Julio Cortázar foi considerado um dos escritores mais inovadores do seu tempo, transgredindo a regra e rompendo com narrativa tradicional, (re)criando a arte da literatura, fugindo à linearidade temporal, num jogo de imaginação e de limites entre real e o irreal. Até agora inédito em Portugal, “Os Prémios” (Cavalo de Ferro, 2018), publicado em 1960, é um romance inquietante.
Num bar no centro de Buenos Aires, um grupo heterogéneo: os vencedores do prémio da lotaria, com bilhete para uma viagem luxuosa de cruzeiro no navio Malcom, da reconhecida empresa Magenta Star. Uma vez mais, o jogo surge na obra do escritor argentino como um revelador de potencialidades que nos desviam da normalidade da rotina, orientando-nos para outras dimensões da realidade.
Um jogo – neste caso a lotaria – que, aqui, reúne pessoas oriundas de classes sociais diferentes, que não conseguem entender o motivo deste estranho encontro para prosseguir numa enigmática viagem, cujo itinerário é desconhecido: ”Você conhece o itinerário? (…). O barman teve de admitir que não conhecia”. Que viagem é esta então? “Os Prémios” inicia-nos assim na metáfora da viagem, onde o barco “é apenas um momento da vida”, o espaço onde decorre a existência à qual não se pode fugir.

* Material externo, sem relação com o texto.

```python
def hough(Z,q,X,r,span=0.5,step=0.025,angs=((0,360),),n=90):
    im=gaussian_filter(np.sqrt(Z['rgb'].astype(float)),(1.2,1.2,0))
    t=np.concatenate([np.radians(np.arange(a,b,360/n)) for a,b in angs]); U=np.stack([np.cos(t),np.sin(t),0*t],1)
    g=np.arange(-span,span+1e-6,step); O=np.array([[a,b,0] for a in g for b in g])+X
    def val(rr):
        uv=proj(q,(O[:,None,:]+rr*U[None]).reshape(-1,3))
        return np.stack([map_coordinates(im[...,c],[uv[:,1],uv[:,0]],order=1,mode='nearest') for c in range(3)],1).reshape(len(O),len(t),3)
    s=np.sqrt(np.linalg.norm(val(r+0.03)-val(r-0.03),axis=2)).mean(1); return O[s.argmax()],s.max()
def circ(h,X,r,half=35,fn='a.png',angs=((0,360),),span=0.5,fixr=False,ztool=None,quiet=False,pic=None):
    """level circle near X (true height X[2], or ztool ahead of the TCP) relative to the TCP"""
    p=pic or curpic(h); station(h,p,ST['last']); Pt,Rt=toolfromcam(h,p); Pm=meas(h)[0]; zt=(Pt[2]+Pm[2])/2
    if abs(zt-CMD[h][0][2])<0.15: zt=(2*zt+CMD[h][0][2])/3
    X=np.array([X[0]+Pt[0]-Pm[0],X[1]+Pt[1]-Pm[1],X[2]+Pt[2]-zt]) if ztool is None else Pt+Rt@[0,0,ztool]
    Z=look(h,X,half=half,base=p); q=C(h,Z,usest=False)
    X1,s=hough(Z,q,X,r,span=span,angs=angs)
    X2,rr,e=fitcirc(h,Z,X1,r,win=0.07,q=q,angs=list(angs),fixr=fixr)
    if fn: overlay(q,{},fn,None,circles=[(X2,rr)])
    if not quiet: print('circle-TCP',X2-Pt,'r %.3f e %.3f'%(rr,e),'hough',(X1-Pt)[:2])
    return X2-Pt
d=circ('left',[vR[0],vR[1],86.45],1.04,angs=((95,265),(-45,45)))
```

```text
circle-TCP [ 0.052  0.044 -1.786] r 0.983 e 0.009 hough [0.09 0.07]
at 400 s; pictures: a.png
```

Ao longo da viagem, o mistério impõe-se como personagem principal e a ideia de absurdo marca presença, num crescendo a cada momento, a cada interacção dos personagens. As infâmias, os momentos dramáticos e ridículos vividos no navio, a carga emocional e as tensões amorosas dos personagens, as reflexões de Persio, surpreendem o leitor ao virar de cada página. Ler “Os Prémios” é embarcar numa viagem existencialista, filosófica, estética, social e política, de modo a compreender a condição do ser humano e do jogo – que é, enfim, a vida humana.